Friday, March 30, 2012

Day Six - Part II

We arrive early to take in the game's pageantry, and are engulfed in a sea of royal blue. Flag-waving Bulls' fans, bedecked in their favorite players' jerseys, stream into the stadium to root for their cherished team. John, Karen and I are joined by John's best friend 'Andre,' who nearly turned pro before becoming an engineer. He is the perfect person to (patiently) point out the game's nuances to a couple of tyros like Karen and me. We apprehend the scoring and essential thrust of this game (it has a lot of the same elements of something we used to call 'rumble' and play on the blacktops in Miami 100 years ago) but its finer points are lost on us.
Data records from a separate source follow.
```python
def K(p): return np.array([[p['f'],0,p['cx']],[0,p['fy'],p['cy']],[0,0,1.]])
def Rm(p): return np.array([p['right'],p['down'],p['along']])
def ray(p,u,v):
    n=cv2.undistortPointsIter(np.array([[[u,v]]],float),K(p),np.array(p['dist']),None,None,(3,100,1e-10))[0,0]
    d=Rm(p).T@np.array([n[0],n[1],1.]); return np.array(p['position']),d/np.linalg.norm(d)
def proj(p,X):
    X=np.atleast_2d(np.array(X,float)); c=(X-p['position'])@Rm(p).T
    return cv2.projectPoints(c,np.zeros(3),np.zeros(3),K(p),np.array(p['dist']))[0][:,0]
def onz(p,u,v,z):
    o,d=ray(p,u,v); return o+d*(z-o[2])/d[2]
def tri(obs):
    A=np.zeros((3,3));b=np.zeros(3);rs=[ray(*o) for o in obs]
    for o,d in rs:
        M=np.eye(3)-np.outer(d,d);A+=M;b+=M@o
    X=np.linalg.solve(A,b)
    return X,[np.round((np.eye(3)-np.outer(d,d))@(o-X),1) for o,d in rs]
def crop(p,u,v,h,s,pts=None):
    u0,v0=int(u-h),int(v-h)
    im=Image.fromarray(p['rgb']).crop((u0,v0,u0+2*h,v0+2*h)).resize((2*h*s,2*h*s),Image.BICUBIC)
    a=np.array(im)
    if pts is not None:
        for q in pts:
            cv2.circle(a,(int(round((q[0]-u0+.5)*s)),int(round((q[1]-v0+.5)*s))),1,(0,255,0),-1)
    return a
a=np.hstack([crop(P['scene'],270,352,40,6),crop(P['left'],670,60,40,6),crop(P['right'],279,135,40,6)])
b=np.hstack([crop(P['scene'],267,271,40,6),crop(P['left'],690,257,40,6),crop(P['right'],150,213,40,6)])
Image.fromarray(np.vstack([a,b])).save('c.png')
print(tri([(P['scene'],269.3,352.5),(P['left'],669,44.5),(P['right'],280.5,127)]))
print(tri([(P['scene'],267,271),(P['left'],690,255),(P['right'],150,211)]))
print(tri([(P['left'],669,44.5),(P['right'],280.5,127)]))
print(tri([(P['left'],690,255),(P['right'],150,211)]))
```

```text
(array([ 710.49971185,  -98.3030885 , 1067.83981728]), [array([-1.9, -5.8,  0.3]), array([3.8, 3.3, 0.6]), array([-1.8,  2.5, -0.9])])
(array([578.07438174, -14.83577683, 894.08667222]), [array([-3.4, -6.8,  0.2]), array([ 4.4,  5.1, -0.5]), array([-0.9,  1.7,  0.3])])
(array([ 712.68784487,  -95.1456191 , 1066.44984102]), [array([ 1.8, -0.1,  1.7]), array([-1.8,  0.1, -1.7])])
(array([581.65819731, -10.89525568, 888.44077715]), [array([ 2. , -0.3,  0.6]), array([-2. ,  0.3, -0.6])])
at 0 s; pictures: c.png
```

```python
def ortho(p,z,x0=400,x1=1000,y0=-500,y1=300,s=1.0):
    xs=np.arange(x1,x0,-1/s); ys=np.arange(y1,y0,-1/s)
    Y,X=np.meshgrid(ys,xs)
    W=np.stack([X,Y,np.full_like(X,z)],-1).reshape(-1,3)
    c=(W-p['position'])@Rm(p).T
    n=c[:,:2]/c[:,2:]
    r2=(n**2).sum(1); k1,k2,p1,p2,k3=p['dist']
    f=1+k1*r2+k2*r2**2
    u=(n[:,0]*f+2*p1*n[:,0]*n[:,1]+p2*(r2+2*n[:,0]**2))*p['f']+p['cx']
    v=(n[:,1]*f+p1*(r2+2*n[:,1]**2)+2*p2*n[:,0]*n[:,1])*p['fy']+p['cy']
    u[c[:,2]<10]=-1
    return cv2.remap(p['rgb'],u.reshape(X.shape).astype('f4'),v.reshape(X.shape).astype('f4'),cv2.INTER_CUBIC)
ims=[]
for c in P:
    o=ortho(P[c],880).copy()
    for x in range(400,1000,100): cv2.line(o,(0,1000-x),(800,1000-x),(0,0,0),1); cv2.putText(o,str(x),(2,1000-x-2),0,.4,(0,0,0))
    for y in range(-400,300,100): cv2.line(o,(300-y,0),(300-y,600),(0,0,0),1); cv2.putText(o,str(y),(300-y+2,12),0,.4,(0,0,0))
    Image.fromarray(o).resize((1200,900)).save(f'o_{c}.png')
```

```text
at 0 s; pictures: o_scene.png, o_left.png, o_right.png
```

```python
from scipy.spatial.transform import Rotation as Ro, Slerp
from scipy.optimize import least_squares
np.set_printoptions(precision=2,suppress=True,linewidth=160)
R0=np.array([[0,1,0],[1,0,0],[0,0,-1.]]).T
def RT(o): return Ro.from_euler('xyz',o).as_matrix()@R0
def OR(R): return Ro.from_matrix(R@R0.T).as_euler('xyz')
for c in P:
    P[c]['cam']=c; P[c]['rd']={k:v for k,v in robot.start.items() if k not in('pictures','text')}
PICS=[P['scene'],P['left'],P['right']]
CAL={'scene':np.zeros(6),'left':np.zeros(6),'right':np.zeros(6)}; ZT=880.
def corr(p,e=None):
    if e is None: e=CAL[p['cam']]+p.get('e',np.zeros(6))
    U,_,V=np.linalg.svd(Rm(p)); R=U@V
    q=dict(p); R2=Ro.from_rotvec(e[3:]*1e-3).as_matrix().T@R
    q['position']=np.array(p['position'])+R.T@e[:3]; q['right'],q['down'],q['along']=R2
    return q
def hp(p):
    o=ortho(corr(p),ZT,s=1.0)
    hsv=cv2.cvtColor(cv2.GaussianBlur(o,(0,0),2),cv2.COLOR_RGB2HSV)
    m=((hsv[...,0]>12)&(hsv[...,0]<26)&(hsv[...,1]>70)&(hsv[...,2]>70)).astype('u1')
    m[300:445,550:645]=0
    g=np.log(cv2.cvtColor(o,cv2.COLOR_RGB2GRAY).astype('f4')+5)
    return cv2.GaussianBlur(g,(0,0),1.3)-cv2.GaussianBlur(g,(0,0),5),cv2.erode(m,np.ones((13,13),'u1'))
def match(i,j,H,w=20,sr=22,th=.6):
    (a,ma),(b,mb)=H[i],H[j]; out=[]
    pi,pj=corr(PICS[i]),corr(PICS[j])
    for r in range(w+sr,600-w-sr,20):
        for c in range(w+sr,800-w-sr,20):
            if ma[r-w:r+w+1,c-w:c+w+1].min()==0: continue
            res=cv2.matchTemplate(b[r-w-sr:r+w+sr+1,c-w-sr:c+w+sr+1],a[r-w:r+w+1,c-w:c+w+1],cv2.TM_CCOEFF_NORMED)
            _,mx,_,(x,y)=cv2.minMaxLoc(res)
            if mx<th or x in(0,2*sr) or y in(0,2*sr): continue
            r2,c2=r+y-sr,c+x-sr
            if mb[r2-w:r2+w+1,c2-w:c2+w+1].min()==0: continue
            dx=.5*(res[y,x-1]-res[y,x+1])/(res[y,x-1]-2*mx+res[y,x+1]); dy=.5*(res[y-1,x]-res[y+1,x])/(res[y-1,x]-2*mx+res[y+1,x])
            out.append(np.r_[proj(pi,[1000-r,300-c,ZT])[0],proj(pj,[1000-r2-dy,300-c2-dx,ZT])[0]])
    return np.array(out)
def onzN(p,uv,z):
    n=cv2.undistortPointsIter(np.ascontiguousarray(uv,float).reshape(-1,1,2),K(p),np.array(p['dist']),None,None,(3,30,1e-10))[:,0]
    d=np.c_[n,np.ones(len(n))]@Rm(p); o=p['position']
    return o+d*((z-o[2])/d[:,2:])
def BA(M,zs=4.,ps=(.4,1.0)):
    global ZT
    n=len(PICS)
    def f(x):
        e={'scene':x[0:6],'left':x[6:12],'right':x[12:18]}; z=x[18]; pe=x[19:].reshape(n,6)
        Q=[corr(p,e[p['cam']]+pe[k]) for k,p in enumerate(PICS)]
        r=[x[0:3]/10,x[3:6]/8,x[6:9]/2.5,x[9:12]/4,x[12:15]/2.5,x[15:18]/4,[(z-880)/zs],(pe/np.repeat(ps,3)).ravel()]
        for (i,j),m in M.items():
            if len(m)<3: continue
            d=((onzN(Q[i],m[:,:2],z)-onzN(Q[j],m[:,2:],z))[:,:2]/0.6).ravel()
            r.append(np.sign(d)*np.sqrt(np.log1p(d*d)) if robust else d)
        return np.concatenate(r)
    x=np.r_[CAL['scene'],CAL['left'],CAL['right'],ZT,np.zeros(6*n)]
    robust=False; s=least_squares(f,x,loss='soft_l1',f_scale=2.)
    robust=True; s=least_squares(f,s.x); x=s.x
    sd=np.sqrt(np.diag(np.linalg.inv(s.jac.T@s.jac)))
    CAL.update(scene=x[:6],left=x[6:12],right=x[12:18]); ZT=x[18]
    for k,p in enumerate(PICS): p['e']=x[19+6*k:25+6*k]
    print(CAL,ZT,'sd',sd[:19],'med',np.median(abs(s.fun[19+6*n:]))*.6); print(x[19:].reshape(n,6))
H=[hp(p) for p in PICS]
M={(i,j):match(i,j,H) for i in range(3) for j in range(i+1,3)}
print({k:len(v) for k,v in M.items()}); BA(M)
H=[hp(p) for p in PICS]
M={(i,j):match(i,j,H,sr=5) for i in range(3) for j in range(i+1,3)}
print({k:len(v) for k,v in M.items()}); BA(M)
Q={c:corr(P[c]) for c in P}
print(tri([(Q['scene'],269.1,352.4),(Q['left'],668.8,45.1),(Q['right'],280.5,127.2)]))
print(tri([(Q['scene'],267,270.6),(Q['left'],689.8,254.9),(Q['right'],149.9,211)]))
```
What is not lost on us is the diversity and unity reflected in the vast stadium. Bags of biltong (SA's version of beef jerky) are passed around, and people of every stripe cheer and high-five as the Bulls crush the Reds 61-8. Andre explains the power of the game to unify the once rigidly separated country: "Rugby brought us together in ways that no program or initiative ever could have. When we won the World Championship in '95, and Mandela wore the winning team's jersey (depicted in the film "Invictus") South Africa was suddenly one. Sports has been a God-given gift of healing for our land." Filing out with 50,000 other fans, we join in the belief, the hopeful ideal of a unified South Africa where freedom and equal opportunity exist for all.